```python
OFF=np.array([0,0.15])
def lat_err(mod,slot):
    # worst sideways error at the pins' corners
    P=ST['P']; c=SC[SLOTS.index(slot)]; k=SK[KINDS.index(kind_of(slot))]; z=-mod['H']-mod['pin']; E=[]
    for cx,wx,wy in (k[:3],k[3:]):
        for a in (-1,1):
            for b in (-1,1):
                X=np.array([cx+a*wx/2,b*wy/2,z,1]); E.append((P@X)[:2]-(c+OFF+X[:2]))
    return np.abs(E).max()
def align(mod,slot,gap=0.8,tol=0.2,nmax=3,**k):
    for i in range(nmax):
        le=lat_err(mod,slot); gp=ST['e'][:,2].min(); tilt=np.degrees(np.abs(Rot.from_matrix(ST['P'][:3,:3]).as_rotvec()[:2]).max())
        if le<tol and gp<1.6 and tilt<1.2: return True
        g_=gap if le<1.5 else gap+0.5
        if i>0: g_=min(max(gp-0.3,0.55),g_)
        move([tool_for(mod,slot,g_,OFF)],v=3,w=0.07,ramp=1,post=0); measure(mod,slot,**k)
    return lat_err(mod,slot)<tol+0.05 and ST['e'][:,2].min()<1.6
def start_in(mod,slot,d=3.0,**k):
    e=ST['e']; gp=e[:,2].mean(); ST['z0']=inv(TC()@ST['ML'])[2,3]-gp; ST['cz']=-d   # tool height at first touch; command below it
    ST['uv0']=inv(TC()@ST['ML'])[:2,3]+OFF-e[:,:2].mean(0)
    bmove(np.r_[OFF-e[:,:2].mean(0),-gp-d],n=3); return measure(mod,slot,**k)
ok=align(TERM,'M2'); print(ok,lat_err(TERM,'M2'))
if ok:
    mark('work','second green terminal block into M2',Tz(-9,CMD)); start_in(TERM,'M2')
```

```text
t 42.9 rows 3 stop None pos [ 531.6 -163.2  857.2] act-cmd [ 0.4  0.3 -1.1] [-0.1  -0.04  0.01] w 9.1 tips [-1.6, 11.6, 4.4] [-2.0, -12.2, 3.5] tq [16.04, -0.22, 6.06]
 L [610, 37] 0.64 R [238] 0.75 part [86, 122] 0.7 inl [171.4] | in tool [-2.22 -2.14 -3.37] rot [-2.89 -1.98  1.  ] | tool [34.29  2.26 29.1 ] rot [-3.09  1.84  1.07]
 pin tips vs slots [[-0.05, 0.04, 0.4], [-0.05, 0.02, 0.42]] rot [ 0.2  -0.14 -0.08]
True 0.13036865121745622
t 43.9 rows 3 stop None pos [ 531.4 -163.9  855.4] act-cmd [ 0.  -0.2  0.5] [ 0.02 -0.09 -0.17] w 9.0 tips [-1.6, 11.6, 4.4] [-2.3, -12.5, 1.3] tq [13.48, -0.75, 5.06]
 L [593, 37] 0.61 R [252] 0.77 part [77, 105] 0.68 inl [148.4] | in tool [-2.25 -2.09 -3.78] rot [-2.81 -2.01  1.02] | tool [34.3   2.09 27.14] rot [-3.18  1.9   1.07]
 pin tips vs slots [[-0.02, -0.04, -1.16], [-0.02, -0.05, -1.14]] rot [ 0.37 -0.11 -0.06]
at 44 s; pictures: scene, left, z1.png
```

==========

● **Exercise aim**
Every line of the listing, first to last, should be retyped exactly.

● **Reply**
```python
OFF=np.array([0,0.15])
def lat_err(mod,slot):
    # worst sideways error at the pins' corners
    P=ST['P']; c=SC[SLOTS.index(slot)]; k=SK[KINDS.index(kind_of(slot))]; z=-mod['H']-mod['pin']; E=[]
    for cx,wx,wy in (k[:3],k[3:]):
        for a in (-1,1):
            for b in (-1,1):
                X=np.array([cx+a*wx/2,b*wy/2,z,1]); E.append((P@X)[:2]-(c+OFF+X[:2]))
    return np.abs(E).max()
def align(mod,slot,gap=0.8,tol=0.2,nmax=3,**k):
    for i in range(nmax):
        le=lat_err(mod,slot); gp=ST['e'][:,2].min(); tilt=np.degrees(np.abs(Rot.from_matrix(ST['P'][:3,:3]).as_rotvec()[:2]).max())
        if le<tol and gp<1.6 and tilt<1.2: return True
        g_=gap if le<1.5 else gap+0.5
        if i>0: g_=min(max(gp-0.3,0.55),g_)
        move([tool_for(mod,slot,g_,OFF)],v=3,w=0.07,ramp=1,post=0); measure(mod,slot,**k)
    return lat_err(mod,slot)<tol+0.05 and ST['e'][:,2].min()<1.6
def start_in(mod,slot,d=3.0,**k):
    e=ST['e']; gp=e[:,2].mean(); ST['z0']=inv(TC()@ST['ML'])[2,3]-gp; ST['cz']=-d   # tool height at first touch; command below it
    ST['uv0']=inv(TC()@ST['ML'])[:2,3]+OFF-e[:,:2].mean(0)
    bmove(np.r_[OFF-e[:,:2].mean(0),-gp-d],n=3); return measure(mod,slot,**k)
ok=align(TERM,'M2'); print(ok,lat_err(TERM,'M2'))
if ok:
    mark('work','second green terminal block into M2',Tz(-9,CMD)); start_in(TERM,'M2')
```

```text
t 42.9 rows 3 stop None pos [ 531.6 -163.2  857.2] act-cmd [ 0.4  0.3 -1.1] [-0.1  -0.04  0.01] w 9.1 tips [-1.6, 11.6, 4.4] [-2.0, -12.2, 3.5] tq [16.04, -0.22, 6.06]
 L [610, 37] 0.64 R [238] 0.75 part [86, 122] 0.7 inl [171.4] | in tool [-2.22 -2.14 -3.37] rot [-2.89 -1.98  1.  ] | tool [34.29  2.26 29.1 ] rot [-3.09  1.84  1.07]
 pin tips vs slots [[-0.05, 0.04, 0.4], [-0.05, 0.02, 0.42]] rot [ 0.2  -0.14 -0.08]
True 0.13036865121745622
t 43.9 rows 3 stop None pos [ 531.4 -163.9  855.4] act-cmd [ 0.  -0.2  0.5] [ 0.02 -0.09 -0.17] w 9.0 tips [-1.6, 11.6, 4.4] [-2.3, -12.5, 1.3] tq [13.48, -0.75, 5.06]
 L [593, 37] 0.61 R [252] 0.77 part [77, 105] 0.68 inl [148.4] | in tool [-2.25 -2.09 -3.78] rot [-2.81 -2.01  1.02] | tool [34.3   2.09 27.14] rot [-3.18  1.9   1.07]
 pin tips vs slots [[-0.02, -0.04, -1.16], [-0.02, -0.05, -1.14]] rot [ 0.37 -0.11 -0.06]
at 44 s; pictures: scene, left, z1.png
```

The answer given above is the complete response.